2025.10.21 アーセナルの話題
「セットピースだけではダメですか?」アーセナルの決勝ゴールは6本中5本がCK…!

オープンプレーからの失点は、レインダースとハーランドが仕掛けたカウンターのみ。ウェストハム戦とフラム戦は、オンターゲットを1本も許さずタイムアップを迎えています。8試合で3失点は、ジョゼ・モウリーニョのチェルシーが2004-05シーズンに記録した15失点のレコードを更新するペース。7本を枠に収めたマンチェスター・ユナイテッドは、胸を張っていいでしょう。

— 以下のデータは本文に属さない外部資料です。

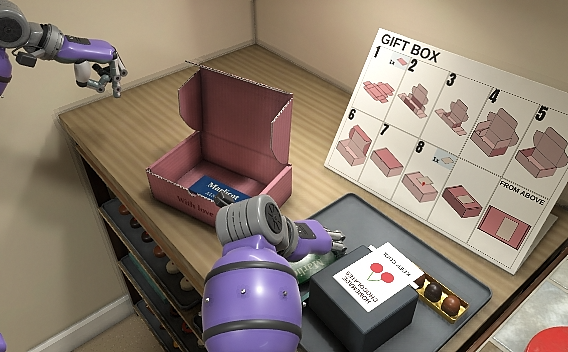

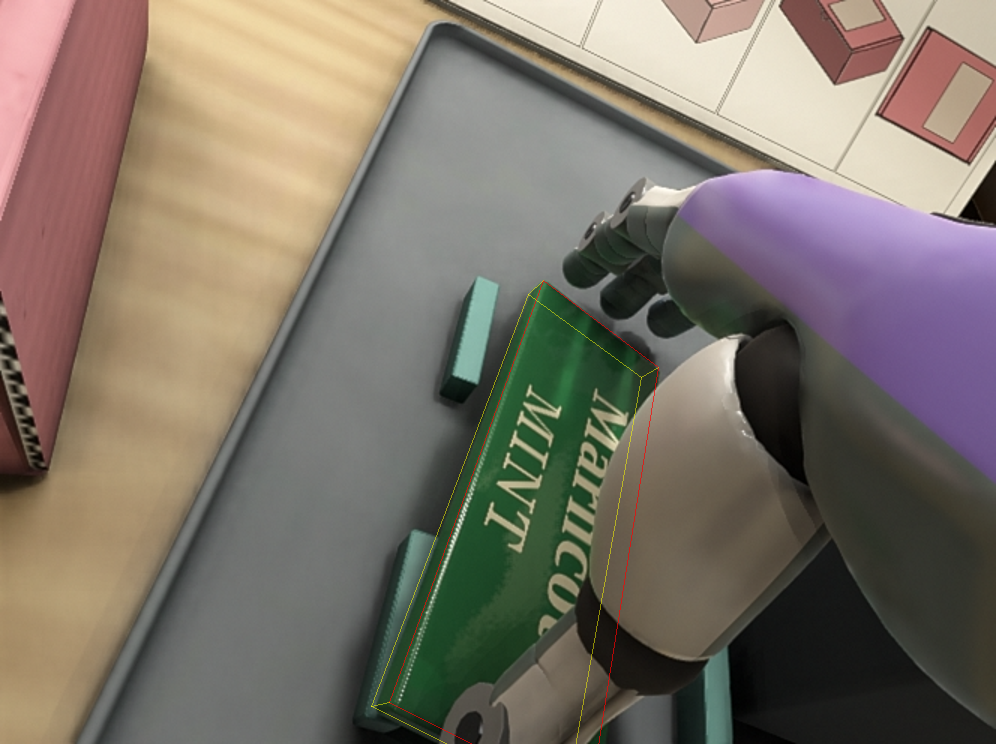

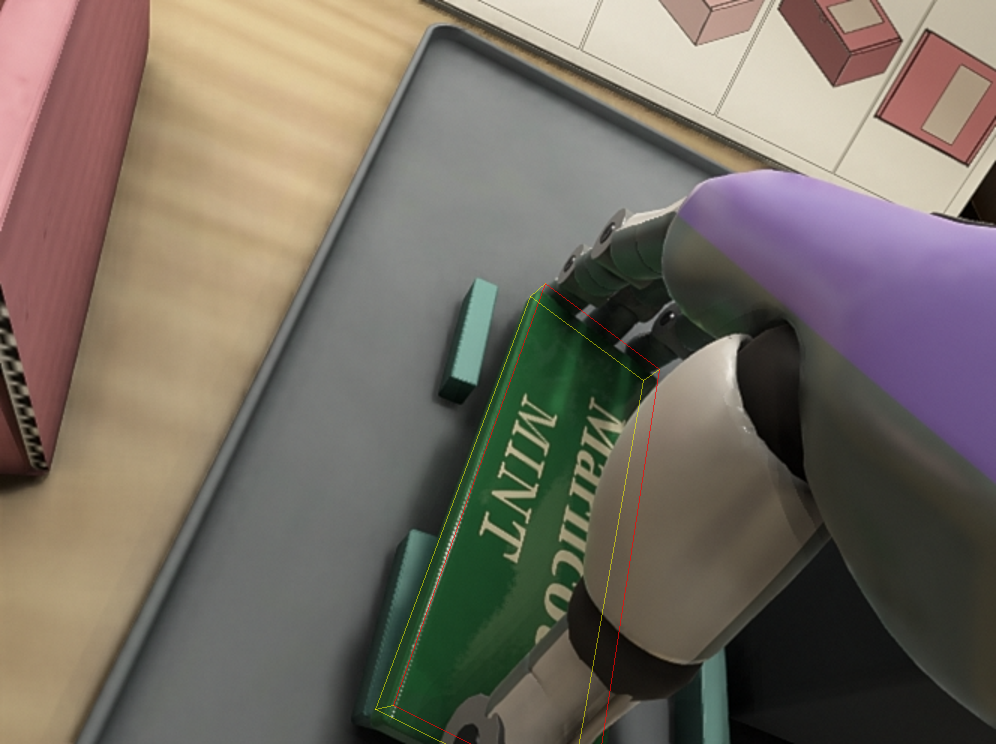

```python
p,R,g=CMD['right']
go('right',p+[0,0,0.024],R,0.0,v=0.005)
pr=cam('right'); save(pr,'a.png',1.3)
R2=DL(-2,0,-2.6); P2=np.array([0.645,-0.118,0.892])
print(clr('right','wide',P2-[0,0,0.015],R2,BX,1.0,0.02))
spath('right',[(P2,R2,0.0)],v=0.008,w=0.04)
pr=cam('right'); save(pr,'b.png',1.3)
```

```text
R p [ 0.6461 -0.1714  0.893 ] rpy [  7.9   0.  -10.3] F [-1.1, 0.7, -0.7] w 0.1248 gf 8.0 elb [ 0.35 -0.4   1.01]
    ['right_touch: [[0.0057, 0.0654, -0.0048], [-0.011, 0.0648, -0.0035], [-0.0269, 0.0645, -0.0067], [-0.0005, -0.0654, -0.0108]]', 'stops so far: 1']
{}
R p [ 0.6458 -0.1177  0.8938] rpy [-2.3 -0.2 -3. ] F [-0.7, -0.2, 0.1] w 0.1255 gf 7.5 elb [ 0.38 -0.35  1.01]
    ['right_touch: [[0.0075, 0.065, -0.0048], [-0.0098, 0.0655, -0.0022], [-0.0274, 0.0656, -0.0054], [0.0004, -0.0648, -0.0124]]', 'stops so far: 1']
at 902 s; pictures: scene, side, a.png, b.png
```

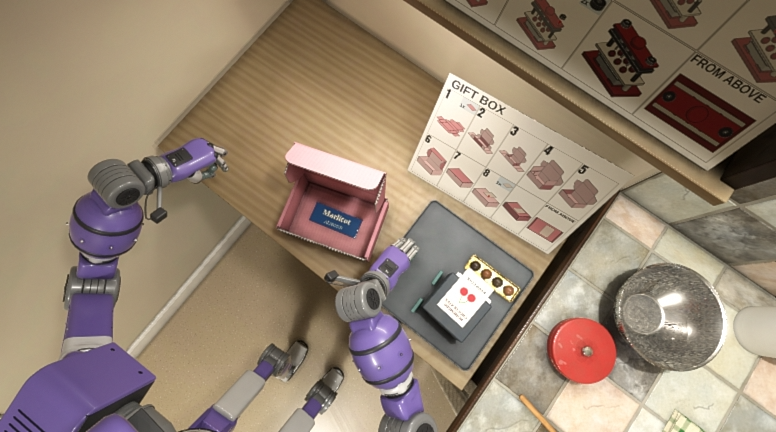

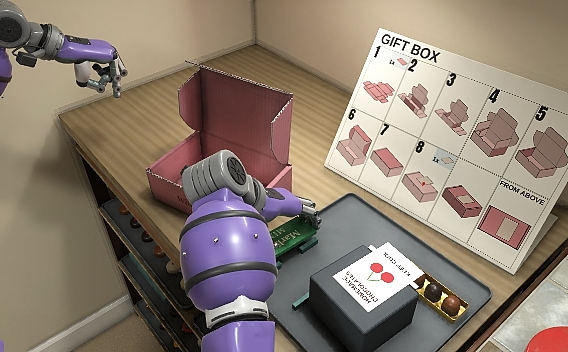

ビッグ6との直接対決で勝利がないのは気になりますが、アンフィールドのリヴァプール戦はシュート数9対11で上回っており、マンチェスター・シティ戦はペップ・グアルディオラにバスを停めさせています。残り20分から5バックでベタ引きされながら、マルティネッリのゴールで1-1のドローで終えた一戦は、「分けてなお強し」といえるのではないでしょうか。
直近の7試合でPK以外のゴールがゼロのサラーは、不振の理由が取り沙汰されていますが、7試合連続ノーゴールのギョケレスは、さほど話題になっていません。彼らの最大の違いは、プレミアリーグで3連敗と3連勝。アーセナルのストライカーが、前線のプレスや最終ラインとの駆け引きで機能しているのも、不安より期待の声が多い理由のひとつです。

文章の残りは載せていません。